The Best of Times. . . and the Worst of Times. In Loving Memory.


This has been a crazy season in my life. Interviewing for residency has left my head spinning just about all the time! For about 3 months I just kept my suit case partially packed. I’ll admit some places I applied to just because I wanted to visit family or friends that lived in the area or thought a trip to the beach in December would be rather nice, however, most places I interviewed with were places I was seriously considering for the next 3 years of my life. It has been exhausting and yet very cool to travel and see new places and imagine myself living there and learning to become a pediatrician. Friday marked my final interview and with relief I headed home from New Jersey. I have been everywhere from Danville PA to Savannah GA and many places in between.  My first interview offer was in Galveston Texas, and though I tried several times to call the coordinator by the time I got through to her every interview spot had been filled.
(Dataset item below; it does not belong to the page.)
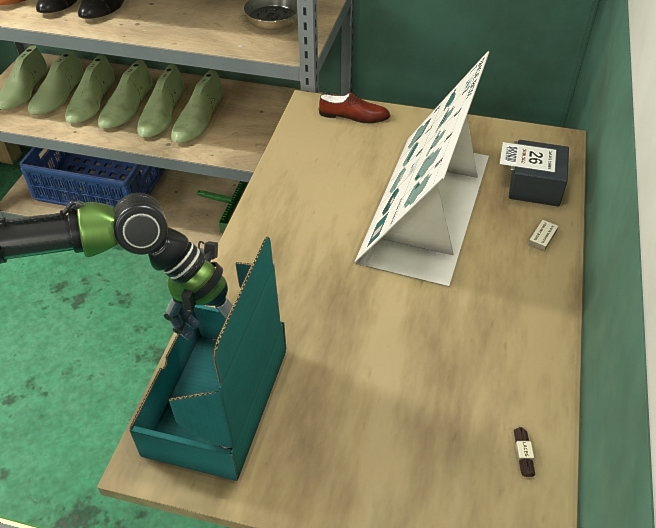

At the time, this did not seem like a big deal. I had only applied there in hopes to go visit my grandfather and his family who live outside of Houston. And even when that interview did not work out, I had almost determined in my mind that I would still go visit sometime this year. I had not seen them since I was very little.
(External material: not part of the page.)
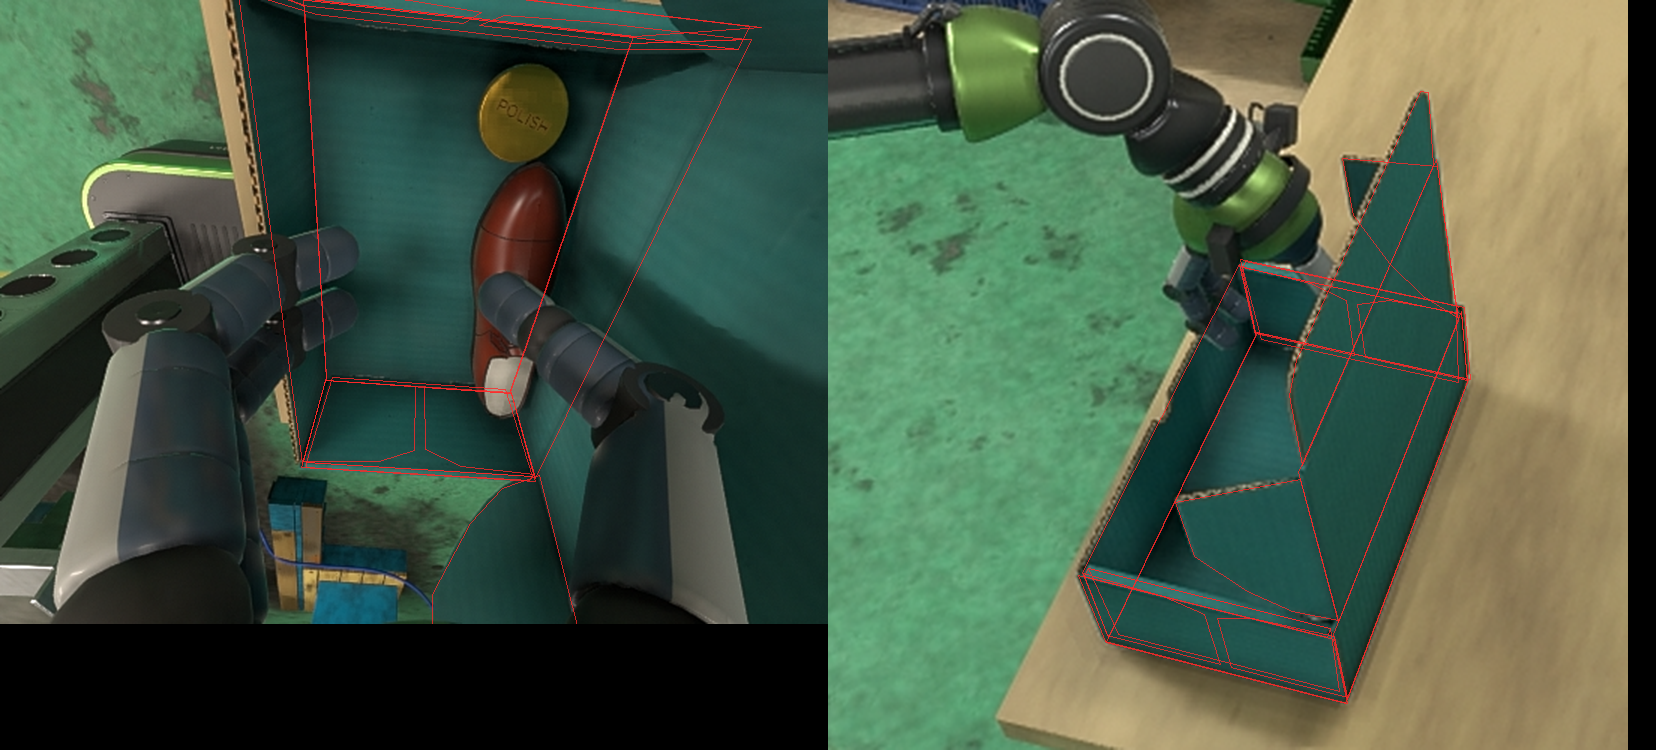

I always thought I would get a chance to sit down with him again and just talk. A chance to let him know we all forgave him long ago, a chance to tell him a little about me and make him feel like he was part of my life even though he really wasn’t. I thought I would have a chance to tell him how I admired him despite it all. This morning came with the cold realization that I will have no such chances. When I heard he had been in and out of the hospital several times with pneumonia that he couldn’t kick I knew he was dying, I just thought it would take a few months. When I heard he was living in the past and his mind was going I knew maybe a month. When I heard he went home on hospice I thought maybe a week. I thought I had time for at least a phone call. But today it was too late.
 

Granddad, this is Janie. I’m Gina’s 3rd. That visit to your ranch when I was young was one of the coolest things I have ever done. I always knew I was part Texan and that I would totally fit in Texas if the occasion presented itself. I rock my boots and jeans whenever possible and even a cowboy hat at times. I’m pretty sure that my desire to have a truck as my only vehicle comes from you. I hate that I haven’t seen you all these years. I’m not the little girl I once was; the one that went crazy with the face paint at the museum in Houston and came out looking like a piece of abstract art. I’ll actually be a doctor in a few months. I had always wished somehow you would be there for my graduation though I knew it was impossible with your health. You’ve missed a lot here, and I know we’ve missed a lot there. If you could’ve waited until I was a doctor then maybe I would have the money to fly us all out there. But I’m afraid I will miss your ceremony because it is so soon and so far away. This Christmas won’t be too different for us, because you’ve never been there for it. We don’t already have presents with your name on them under our tree like your other family does. We won’t have an empty chair at our dinner table. And yet, this Christmas will be very different for us. We love you grandad, and part of us left with you today. So we, along with your family in Texas, will have great pain and sorrow as we celebrate this season. But we will celebrate. Because the baby we are celebrating is our only hope, our only comfort, and our only peace. Because Jesus came I can live and continue on in the midst of pain. I so want to believe you’re there with Him, that you are with Mamaw and Uncle Bart worshiping God and dancing before His throne. But honestly, granddad, I didn’t know you well enough to know if you are. And that, I think, hurts the worst. I don’t know why God didn’t let me come to Texas for an interview this year so I could see you one last time, but I do know His way is good and perfect.  I love you, sir. And you will always be a hero in my book. Who knows, maybe one of these days I’ll actually make it back to Texas. But, I can assure you it won’t be the same. Rest in peace granddad, knowing you are loved much by many. I hope to see you again someday!